Si le demandeur est à nouveau débouté, plusieurs solutions s'offrent à lui.
- L'aide au retour volontaire. A Romorantin, une famille de 6 personnes a pris cette option en 2010. En 2011 aussi, on compte un cas en Sologne.
- La demande de régularisation. Elle est adressée au préfet. En attendant, le requérant devient un irrégulier.

Depuis janvier, une circulaire indique qu'un service intégré d'accueil et d'orientation, - il s'agit d'un guichet unique -, doit exister dans chaque département afin d'aider et de trouver des solutions à ceux qui n'ont pas d'hébergement
- Un élément nouveau peut permettre la réouverture d'un dossier. La procédure recommence alors.

billet

Salut à toi...
Palestiniens, Kosovars, Tchétchènes, Irakiens, Mongols... Quelques-uns des demandeurs d'asile accueillis au Cada de Romorantin en 2010. Une longue litanie de pays et d'hommes.

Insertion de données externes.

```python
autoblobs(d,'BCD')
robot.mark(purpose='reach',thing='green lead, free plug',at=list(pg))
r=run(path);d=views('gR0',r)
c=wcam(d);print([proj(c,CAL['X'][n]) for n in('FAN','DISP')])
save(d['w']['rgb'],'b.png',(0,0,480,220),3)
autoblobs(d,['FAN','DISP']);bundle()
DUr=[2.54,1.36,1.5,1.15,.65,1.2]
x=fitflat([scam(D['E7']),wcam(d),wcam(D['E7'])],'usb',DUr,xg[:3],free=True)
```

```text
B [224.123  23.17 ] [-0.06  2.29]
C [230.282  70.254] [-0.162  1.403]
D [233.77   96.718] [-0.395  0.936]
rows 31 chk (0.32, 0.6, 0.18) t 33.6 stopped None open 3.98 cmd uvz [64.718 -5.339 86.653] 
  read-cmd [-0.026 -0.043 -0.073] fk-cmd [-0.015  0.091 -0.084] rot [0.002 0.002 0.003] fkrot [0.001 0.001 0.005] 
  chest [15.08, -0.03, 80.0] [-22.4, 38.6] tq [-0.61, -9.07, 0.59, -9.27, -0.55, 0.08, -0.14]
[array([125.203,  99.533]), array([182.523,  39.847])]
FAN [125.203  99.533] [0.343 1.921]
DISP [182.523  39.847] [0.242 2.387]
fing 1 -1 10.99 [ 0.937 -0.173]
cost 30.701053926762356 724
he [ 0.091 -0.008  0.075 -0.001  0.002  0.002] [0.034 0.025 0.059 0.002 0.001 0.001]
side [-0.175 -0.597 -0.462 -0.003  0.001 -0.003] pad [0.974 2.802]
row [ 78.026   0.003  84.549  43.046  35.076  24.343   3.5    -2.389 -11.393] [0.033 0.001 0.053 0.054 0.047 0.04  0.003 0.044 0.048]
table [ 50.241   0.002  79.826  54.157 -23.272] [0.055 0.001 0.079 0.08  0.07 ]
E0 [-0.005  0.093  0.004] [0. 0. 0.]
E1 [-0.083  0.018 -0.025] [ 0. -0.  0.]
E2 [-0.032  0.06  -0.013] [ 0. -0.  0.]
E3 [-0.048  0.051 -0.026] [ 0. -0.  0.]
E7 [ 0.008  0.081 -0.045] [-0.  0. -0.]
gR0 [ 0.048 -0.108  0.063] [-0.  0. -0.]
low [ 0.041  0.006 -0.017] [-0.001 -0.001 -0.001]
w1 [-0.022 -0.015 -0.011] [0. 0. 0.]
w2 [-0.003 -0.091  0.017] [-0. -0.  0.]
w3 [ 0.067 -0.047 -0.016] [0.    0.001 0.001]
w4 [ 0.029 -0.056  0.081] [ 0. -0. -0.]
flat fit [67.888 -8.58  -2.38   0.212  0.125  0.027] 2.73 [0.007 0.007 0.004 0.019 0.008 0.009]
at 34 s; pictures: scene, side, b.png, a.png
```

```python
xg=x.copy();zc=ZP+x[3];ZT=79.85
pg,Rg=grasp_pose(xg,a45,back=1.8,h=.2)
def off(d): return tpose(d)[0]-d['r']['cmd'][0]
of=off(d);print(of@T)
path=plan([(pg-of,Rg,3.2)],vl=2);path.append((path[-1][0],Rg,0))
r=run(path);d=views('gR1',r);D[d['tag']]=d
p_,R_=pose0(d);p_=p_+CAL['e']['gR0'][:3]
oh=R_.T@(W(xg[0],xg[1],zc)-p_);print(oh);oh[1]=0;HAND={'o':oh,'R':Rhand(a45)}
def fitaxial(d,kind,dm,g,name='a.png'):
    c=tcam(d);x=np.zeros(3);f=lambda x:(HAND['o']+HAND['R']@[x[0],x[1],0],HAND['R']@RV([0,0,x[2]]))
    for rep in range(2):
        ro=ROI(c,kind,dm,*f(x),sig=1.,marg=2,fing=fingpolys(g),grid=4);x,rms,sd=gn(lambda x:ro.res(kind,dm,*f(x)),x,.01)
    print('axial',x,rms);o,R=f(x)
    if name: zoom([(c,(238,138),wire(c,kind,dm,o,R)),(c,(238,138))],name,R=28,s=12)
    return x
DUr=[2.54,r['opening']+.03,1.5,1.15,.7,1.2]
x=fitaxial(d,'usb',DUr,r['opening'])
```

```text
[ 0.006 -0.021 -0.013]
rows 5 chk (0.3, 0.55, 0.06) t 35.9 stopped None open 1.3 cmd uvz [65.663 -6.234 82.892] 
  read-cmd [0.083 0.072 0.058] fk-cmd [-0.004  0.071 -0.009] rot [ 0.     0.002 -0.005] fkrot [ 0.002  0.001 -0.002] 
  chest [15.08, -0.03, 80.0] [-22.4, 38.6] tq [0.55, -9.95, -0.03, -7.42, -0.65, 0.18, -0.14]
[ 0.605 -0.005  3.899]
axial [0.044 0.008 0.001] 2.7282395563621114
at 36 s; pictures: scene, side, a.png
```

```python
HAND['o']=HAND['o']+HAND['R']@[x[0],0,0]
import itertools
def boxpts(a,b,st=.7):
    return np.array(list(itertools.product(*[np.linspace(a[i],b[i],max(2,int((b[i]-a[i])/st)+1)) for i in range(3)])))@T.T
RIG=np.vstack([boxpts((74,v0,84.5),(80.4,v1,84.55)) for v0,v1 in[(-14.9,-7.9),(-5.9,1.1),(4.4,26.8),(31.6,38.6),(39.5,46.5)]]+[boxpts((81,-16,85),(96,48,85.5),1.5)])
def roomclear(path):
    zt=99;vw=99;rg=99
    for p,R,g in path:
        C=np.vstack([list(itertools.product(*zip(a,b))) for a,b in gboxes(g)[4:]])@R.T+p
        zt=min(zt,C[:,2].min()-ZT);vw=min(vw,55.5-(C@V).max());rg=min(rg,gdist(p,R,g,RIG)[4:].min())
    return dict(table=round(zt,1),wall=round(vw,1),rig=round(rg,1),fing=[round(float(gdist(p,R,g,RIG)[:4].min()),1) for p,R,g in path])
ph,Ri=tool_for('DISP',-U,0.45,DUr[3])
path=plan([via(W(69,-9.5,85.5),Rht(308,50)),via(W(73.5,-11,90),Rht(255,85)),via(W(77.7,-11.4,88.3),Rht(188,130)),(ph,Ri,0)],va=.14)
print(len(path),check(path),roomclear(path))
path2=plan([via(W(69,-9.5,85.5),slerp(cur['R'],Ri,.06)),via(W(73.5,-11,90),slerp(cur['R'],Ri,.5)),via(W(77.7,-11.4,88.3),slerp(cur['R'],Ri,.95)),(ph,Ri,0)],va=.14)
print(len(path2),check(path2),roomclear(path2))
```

Le choix de s'en aller et de tout recommencer ailleurs. Dans le pays des Droits de l'Homme par exemple, dans une France qui a cependant durci ses conditions d'accueil. « Il faut éloigner la tentative de repli xénophobe que l'on sent revenir », explique Pierre Henry. La fin d'une tradition ?

le chiffre

146
C'est, pour l'année 2010, le nombre de demandes d'asile enregistrées dans le Loir-et-Cher. Il comprend les premières demandes, les mineurs accompagnants et les réexamens. A Romorantin, 95 personnes sont passées par le Cada l'an dernier. La région Centre, elle, a comptabilisé 895 demandes, selon les chiffres de l'Office français de protection des réfugiés et apatrides (Ofpra). En France, le total s'élève à 52.762 demandes en 2010. Le taux d'admission en première instance est de 13,5 %.
 à suivre

Deux jours de rencontres

Ce jeudi, inauguration à 15 h à la Pyramide de Romorantin. Interventions et témoignages de réfugiés et de demandeurs d'asile, projection de films et animation musicale du groupe Taforalt.

Demain vendredi :
- dès 10 h, visite des stands de France terre d'asile et ses partenaires.
- De 14 h à 16 h : animations pour les enfants et les scolaires sur le thème de l'accueil de l'autre et de la solidarité.
- A 16 h, projection du film « Ado d'ailleurs ».
- A 16 h 30, débat animé par Pierre Henry, Maître Le Tallec, avocat au barreau de Paris ; Fatiha Mlati, directrice du département de l'Intégration, emploi et logement à France terre d'asile et Jeanny Lorgeoux, maire et conseiller général.